Das ging dem LG München I und dem dortigen OLG zu weit: Sie verboten die Werbung für digitale medi­zinische Konsultationen durch Ärzte aus dem Ausland – selbst wenn die Fernbehandlung als solche zulässig sei. Der BGH war sich da nicht so sicher und ließ die Revision zu, über die er am 7.10. verhandeln will. Bemerkenswert ist, dass der Bundestag während des Berufungsverfahrens mit dem „Gesetz für eine bessere Versorgung durch Digitalisierung und Innovation“ (­Digitale-Versorgung-Gesetz) die Rechtsgrundlage reformiert hat. Trotzdem befanden die Oberlandesrichter, der Versicherer habe für eine „digitale ärztliche Primärversorgung“ durch Schweizer Behandler geworben, ohne dass die in der Bundesrepublik ansässigen Kranken dafür persönlich einbestellt würden. Und das verstoße sowohl gegen die alte als auch gegen die neue Fassung von § 9 HWG. Denn auch nach seiner Lockerung verbietet dieser „Werbung für die Erkennung oder Behandlung von Krankheiten, Leiden, Körperschäden oder krankhaften Beschwerden, die nicht auf eigener Wahrnehmung an dem zu behandelnden Menschen oder Tier beruht“. Ausgenommen davon ist allerdings seitdem Reklame für die Verwendung von Kommunikationsmedien, „wenn nach allgemein anerkannten fachlichen Standards ein persönlicher ärztlicher Kontakt mit dem zu behandelnden Menschen nicht erforderlich ist“. Diese Ausnahme wollten die bayerischen Richter nicht gelten lassen: Zumindest vor der Anpreisung solch weitgehender Angebote wie „Alles per App“ müssten Patienten geschützt bleiben. Schließlich stelle auch laut Deutschem Ärztetag deren physische Präsenz in der Sprechstunde den „Goldstandard“ dar.

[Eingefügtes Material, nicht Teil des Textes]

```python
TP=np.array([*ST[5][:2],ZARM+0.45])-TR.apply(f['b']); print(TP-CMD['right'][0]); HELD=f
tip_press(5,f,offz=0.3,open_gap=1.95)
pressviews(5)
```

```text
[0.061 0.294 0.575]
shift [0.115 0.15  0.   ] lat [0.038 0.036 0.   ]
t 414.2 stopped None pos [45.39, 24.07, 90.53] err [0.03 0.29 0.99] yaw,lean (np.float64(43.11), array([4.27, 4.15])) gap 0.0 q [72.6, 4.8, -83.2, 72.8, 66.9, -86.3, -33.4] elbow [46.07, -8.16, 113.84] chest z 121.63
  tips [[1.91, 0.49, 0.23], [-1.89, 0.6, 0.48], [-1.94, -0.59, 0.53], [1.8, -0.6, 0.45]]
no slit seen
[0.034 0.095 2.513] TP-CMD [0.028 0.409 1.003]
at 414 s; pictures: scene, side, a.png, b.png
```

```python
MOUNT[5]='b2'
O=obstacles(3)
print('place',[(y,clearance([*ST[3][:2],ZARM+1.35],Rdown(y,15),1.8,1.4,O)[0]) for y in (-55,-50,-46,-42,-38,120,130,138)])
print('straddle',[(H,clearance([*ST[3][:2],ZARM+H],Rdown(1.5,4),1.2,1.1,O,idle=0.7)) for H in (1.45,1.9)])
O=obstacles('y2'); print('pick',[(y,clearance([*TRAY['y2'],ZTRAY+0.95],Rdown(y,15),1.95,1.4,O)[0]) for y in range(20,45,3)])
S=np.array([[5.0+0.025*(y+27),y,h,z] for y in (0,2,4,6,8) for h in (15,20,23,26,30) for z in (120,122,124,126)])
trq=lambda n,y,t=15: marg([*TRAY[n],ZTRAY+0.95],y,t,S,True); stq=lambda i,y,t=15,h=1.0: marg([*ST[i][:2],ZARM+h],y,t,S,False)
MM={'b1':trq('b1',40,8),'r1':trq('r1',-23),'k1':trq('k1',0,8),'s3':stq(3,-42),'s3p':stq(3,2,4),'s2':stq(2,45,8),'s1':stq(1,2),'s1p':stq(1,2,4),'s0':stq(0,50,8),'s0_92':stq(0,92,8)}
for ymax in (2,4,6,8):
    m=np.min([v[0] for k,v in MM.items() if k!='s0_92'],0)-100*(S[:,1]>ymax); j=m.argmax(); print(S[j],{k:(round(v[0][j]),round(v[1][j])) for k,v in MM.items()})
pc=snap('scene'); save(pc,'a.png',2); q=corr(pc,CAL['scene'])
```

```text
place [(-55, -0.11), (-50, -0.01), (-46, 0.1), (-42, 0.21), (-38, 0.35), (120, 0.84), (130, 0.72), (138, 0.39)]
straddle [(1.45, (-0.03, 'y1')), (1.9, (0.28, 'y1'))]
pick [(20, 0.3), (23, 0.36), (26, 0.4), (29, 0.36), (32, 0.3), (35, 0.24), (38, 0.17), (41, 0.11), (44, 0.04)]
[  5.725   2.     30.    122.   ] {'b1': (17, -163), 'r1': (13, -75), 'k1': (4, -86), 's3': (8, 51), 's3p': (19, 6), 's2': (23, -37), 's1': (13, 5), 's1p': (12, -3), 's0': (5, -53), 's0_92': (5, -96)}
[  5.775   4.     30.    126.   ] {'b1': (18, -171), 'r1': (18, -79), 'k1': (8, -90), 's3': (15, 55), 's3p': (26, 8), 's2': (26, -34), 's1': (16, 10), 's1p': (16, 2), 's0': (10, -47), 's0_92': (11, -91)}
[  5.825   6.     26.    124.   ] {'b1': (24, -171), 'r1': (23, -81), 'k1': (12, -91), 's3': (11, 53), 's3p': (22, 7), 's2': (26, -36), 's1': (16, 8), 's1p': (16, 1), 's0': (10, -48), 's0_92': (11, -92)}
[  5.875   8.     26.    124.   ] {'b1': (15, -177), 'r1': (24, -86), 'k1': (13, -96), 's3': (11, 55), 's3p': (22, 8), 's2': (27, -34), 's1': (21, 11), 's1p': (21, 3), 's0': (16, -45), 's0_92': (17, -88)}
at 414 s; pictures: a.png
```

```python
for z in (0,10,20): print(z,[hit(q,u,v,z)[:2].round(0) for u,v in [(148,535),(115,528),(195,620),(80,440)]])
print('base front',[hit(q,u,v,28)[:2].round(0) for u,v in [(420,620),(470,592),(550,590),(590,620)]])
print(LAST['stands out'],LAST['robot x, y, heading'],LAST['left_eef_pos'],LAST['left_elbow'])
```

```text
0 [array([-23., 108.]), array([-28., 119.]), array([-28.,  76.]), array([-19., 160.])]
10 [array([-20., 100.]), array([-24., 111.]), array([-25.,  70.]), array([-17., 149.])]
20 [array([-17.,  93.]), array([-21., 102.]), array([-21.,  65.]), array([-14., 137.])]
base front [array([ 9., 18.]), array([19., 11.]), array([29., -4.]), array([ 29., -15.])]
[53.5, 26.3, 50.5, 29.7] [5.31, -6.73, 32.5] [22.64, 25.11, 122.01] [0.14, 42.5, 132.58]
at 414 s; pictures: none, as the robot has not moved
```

Dies & das. Spärlich ist, was die anderen Bundesgerichte auf ihren Terminzetteln haben. Am BVerwG geht es in zwei Prozessen um Abgaben für die Beseitigung von Ab- und Schmutzwasser, am BFH um die gewerbe­steuerliche Hinzurechnung von Entgelten für Dauerschulden. Außerdem tagt am 8.10. der Bundesrat. Aber direkt nach den Bundestagswahlen ist keine spannende Tagesordnung zu erwarten: In ihren letzten Sitzungen vor dem Urnengang haben die Ländervertreter abgearbeitet, was die Große Koalition noch zuwege gebracht hat. Der Rest verschwindet im Orkus der Diskontinuität.